Hace diez meses que la Diosa camina a mi lado y no me pregunta a dónde vamos, sólo viene. A mí me pasa algo parecido: cuando estoy con ella sólo quiero estar ahí; pero cuando ella se ausenta, sólo pienso en el lugar donde estaremos juntos menos que pronto.

Hace diez meses que cuando La Diosa me mira me desarma. Pero pasa que cuando no está conmigo siento que me desarmo igual, porque su mirada perdura en mi cuerpo más allá de los tiempos y de las distancias concebidas por la fatalidad del trabajo y demás menesteres que nos impiden el poder rozarnos.

Diez meses pasaron desde que mis patas ya no chapotean en charcos de soledad y decepción. Hace exactamente el mismo tiempo que ella llegó a mi vida para quedarse y para arrebatarme los miedos al futuro, al pasado y, sobre todo, al presente. Y es que ella es el bálsamo que curó y que emparchó mi alma apedreada por la poca consistencia de mi vida.

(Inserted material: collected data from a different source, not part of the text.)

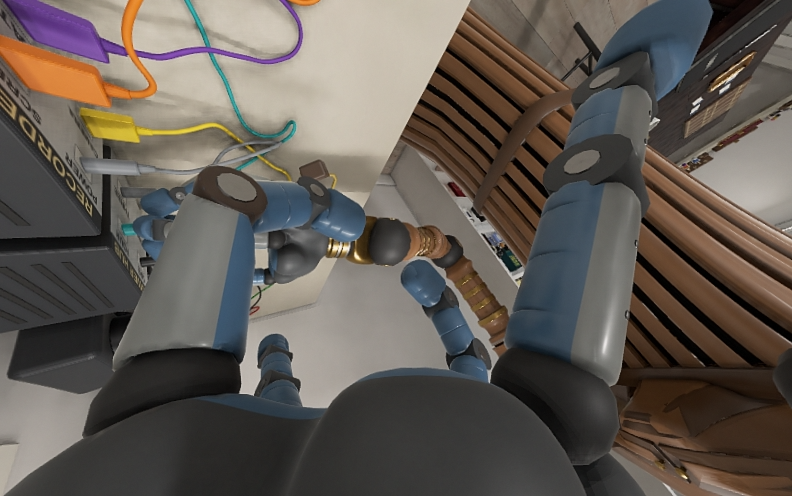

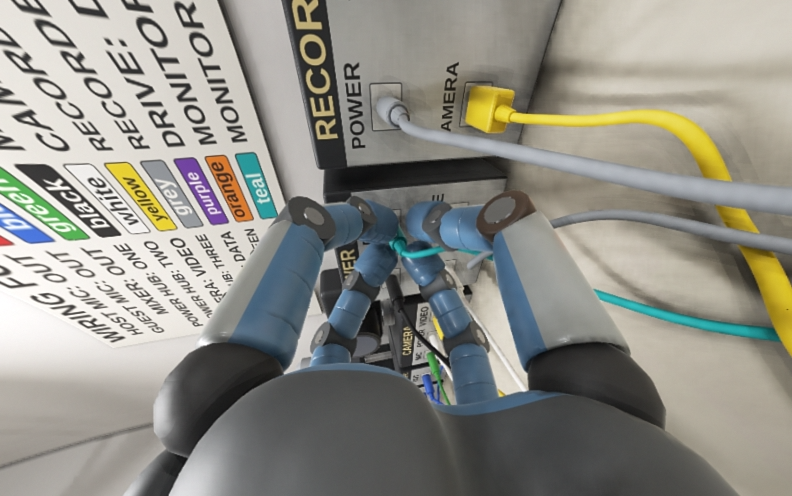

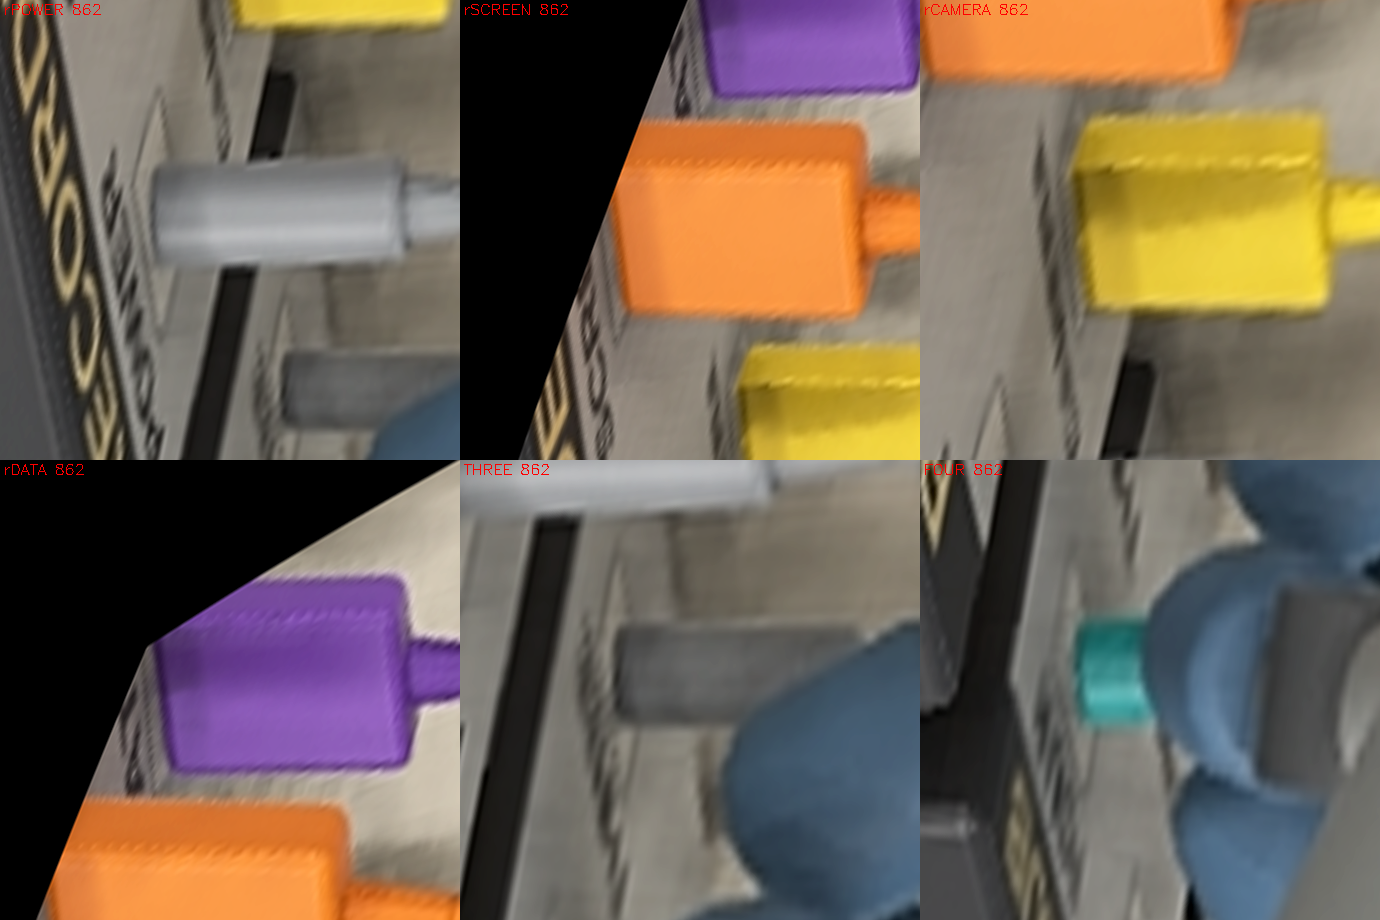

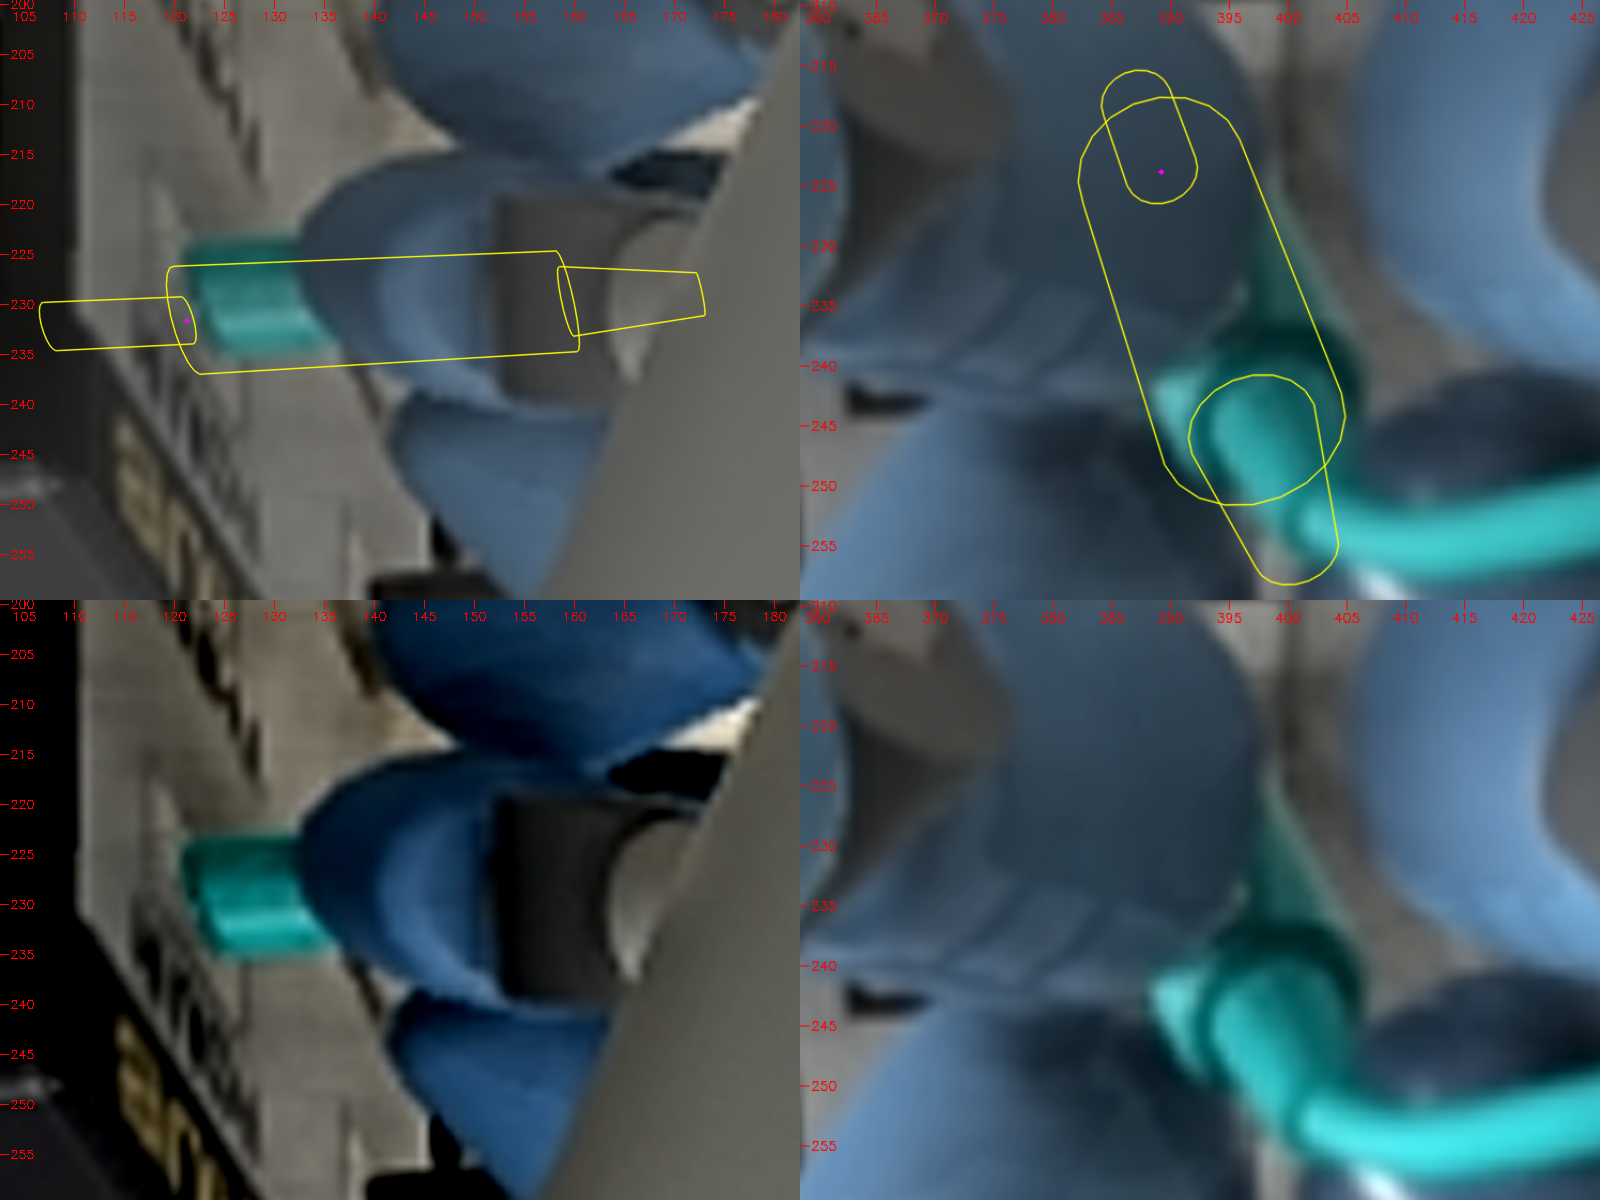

La Diosa te baila una danza ventricular en un dos por cuatro o te “rocanrolea” un malambo al compás de los violines. Y yo que no conozco ni mis pies, me quedo pasmado ante cada movimiento de sus pasos.

Yo nunca había sido gran cosa, me había especializado en romper o tirar lo poco que había ganado. Hormiga laboriosa del “no guardo nada” y experto en recibir en la cara, las risas de la cigarra. Deshacía mi existencia en soledades abruptas escondidas detrás del “necesito estar solo para pensar” y del viejo enfermo y conocido “así estoy mejor”. Pero no hay años que duren cien males, hace diez meses su sonrisa me devolvió mi compañía y me brindo la suya.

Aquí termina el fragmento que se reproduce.